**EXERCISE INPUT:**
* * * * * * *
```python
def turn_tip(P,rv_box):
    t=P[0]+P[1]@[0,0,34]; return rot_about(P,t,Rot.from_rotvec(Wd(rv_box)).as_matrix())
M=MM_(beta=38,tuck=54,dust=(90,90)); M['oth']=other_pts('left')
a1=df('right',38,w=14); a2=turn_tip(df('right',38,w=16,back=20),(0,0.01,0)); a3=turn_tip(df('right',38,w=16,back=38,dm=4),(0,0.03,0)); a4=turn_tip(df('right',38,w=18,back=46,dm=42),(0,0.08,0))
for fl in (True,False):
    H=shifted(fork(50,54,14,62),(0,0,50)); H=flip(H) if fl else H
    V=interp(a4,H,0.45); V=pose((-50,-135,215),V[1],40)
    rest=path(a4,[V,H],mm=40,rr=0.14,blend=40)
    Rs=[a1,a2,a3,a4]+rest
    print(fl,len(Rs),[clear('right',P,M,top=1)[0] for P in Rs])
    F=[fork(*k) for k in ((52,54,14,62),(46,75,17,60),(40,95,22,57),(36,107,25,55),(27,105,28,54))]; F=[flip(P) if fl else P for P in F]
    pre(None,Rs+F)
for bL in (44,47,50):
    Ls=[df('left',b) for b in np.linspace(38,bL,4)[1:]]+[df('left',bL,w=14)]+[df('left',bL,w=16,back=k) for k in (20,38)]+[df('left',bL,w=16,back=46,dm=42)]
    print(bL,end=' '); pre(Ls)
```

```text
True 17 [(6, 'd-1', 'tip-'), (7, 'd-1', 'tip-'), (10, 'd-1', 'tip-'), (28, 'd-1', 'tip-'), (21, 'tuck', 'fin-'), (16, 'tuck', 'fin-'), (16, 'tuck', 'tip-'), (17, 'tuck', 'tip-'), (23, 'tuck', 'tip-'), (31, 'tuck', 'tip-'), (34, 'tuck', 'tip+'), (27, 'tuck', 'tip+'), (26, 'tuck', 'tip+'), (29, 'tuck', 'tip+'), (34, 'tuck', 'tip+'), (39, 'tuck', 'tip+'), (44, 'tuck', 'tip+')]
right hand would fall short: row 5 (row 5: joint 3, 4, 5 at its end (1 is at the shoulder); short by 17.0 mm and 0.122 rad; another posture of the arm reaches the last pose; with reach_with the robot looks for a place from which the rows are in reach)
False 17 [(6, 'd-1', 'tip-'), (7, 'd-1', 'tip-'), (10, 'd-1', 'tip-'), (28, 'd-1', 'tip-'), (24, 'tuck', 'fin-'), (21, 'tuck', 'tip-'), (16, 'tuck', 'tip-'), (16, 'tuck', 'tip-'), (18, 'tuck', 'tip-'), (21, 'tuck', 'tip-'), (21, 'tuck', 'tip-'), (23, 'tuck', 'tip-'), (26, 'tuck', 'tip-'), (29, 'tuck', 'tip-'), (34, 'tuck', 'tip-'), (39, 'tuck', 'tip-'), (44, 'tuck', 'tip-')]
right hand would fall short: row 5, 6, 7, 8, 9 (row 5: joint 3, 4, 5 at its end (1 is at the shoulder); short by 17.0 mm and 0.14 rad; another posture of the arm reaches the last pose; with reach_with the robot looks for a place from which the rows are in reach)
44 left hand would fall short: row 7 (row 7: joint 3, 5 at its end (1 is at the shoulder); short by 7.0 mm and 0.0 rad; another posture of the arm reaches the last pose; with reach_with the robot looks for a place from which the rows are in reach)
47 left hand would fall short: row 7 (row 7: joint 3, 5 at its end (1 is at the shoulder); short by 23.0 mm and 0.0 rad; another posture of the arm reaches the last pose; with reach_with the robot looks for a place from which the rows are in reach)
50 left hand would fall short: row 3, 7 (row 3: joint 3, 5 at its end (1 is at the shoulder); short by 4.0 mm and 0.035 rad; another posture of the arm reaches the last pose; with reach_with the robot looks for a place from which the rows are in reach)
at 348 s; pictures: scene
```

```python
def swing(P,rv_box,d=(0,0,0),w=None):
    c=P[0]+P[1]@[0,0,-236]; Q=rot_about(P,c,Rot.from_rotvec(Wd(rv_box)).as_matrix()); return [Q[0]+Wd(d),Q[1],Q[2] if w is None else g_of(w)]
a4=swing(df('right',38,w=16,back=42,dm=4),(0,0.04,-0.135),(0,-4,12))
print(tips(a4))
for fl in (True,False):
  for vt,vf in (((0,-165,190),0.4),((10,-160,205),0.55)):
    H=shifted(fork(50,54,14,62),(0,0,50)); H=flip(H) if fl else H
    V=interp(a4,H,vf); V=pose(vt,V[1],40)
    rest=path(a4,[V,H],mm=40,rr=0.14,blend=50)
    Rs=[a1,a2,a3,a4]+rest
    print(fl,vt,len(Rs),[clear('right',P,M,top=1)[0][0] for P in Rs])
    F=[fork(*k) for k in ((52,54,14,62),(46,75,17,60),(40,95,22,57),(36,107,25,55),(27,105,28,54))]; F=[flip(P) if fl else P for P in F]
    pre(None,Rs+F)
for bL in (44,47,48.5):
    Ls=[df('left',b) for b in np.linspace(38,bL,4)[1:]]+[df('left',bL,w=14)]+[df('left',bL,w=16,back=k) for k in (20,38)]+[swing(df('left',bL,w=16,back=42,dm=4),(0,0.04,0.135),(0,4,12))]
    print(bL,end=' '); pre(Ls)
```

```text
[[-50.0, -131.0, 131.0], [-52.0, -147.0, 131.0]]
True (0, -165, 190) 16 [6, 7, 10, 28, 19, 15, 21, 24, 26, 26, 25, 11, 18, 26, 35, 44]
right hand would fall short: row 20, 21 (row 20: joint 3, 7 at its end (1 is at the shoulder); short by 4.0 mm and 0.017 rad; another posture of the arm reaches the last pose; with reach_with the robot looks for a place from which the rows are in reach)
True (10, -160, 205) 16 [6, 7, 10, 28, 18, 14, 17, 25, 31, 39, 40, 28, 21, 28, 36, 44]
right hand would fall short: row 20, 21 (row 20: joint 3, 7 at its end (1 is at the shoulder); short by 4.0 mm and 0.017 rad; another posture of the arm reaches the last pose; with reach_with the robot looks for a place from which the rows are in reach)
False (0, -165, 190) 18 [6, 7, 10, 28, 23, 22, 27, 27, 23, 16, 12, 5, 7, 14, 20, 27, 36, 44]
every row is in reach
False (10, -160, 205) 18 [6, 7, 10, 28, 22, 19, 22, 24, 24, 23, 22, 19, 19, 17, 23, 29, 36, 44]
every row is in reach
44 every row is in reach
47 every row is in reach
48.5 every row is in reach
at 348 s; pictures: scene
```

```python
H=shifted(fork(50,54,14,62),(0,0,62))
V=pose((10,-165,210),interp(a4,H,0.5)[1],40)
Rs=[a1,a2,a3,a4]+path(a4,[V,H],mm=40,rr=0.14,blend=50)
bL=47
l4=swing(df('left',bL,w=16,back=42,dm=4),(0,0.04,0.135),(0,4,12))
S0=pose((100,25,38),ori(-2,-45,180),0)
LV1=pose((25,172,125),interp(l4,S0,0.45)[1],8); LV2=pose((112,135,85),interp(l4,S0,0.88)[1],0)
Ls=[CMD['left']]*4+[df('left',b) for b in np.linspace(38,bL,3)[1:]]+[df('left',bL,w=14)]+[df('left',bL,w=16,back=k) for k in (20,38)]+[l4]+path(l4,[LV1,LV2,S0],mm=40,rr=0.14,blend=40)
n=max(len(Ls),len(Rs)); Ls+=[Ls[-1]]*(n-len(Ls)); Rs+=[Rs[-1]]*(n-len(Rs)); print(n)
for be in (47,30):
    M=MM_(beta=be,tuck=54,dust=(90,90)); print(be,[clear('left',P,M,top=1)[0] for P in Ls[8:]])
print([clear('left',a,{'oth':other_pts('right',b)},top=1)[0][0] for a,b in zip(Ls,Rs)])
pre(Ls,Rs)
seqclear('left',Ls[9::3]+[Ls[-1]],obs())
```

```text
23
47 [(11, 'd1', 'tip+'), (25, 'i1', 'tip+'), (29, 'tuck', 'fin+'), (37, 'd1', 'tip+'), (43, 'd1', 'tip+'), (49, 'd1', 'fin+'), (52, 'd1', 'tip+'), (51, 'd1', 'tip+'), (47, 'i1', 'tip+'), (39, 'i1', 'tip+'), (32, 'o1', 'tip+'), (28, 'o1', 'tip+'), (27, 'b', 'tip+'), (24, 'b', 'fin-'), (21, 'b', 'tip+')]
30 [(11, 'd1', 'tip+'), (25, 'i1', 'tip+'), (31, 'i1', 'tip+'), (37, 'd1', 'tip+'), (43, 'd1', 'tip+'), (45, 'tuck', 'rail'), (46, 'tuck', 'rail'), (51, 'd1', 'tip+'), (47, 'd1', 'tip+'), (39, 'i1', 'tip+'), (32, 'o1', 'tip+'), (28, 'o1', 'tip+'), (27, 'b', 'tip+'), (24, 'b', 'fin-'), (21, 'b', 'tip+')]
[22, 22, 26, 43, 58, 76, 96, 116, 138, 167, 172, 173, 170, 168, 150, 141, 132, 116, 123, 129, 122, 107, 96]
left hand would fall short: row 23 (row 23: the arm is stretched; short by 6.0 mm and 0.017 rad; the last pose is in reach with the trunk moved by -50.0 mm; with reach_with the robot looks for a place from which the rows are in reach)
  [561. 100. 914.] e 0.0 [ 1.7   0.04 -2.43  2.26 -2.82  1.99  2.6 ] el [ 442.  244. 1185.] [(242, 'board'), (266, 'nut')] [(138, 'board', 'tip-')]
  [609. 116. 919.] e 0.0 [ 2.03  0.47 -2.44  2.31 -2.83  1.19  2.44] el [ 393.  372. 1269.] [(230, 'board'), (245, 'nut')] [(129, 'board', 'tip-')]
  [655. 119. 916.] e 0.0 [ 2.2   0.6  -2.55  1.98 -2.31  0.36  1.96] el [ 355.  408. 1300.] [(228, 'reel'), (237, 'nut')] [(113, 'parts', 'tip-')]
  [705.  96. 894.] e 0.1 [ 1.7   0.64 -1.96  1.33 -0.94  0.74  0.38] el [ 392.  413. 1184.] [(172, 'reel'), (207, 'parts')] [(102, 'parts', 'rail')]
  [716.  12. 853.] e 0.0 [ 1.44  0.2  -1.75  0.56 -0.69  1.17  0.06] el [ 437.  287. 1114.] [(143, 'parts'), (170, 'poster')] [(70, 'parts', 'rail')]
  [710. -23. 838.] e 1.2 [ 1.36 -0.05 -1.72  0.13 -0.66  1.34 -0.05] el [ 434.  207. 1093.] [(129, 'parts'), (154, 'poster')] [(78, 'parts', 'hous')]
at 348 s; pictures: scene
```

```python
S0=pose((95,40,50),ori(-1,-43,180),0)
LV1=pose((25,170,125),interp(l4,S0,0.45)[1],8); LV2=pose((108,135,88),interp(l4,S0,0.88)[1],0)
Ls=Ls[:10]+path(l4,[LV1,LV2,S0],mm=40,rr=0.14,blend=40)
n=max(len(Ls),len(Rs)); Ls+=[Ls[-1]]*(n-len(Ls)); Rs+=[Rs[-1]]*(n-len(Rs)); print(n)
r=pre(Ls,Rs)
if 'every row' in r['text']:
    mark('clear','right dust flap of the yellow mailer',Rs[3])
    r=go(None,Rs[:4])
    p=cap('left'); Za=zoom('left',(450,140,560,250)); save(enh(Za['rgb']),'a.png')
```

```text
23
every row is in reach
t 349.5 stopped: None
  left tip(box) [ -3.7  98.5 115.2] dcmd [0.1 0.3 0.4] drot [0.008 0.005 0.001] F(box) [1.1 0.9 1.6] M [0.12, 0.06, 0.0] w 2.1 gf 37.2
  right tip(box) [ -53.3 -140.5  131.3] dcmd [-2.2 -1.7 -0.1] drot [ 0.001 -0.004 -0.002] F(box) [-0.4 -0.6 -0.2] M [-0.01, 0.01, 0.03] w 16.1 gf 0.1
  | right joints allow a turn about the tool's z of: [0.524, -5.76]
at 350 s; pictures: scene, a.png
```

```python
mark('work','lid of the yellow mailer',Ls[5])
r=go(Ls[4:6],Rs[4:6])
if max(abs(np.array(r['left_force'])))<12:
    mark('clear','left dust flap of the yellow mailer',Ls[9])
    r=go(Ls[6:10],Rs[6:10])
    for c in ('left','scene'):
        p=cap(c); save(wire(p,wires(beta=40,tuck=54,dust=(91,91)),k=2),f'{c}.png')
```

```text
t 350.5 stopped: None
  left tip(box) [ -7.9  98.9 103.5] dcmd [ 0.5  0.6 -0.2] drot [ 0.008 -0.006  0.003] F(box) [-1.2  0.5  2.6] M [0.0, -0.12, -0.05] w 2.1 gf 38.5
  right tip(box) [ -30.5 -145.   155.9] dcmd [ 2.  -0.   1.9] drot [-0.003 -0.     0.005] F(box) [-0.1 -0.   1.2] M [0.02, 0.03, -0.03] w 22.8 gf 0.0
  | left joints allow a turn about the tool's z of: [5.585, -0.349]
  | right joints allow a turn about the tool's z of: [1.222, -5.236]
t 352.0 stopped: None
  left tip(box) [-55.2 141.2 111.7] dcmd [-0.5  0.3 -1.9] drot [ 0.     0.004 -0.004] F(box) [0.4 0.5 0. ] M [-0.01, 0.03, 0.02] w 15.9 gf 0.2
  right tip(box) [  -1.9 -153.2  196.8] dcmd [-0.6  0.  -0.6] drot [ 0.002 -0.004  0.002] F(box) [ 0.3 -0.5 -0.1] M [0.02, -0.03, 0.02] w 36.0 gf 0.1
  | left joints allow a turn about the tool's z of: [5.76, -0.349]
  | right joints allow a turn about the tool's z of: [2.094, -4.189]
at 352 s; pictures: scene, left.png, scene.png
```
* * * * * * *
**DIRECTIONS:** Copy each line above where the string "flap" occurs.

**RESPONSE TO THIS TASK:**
    mark('clear','right dust flap of the yellow mailer',Rs[3])
    mark('clear','left dust flap of the yellow mailer',Ls[9])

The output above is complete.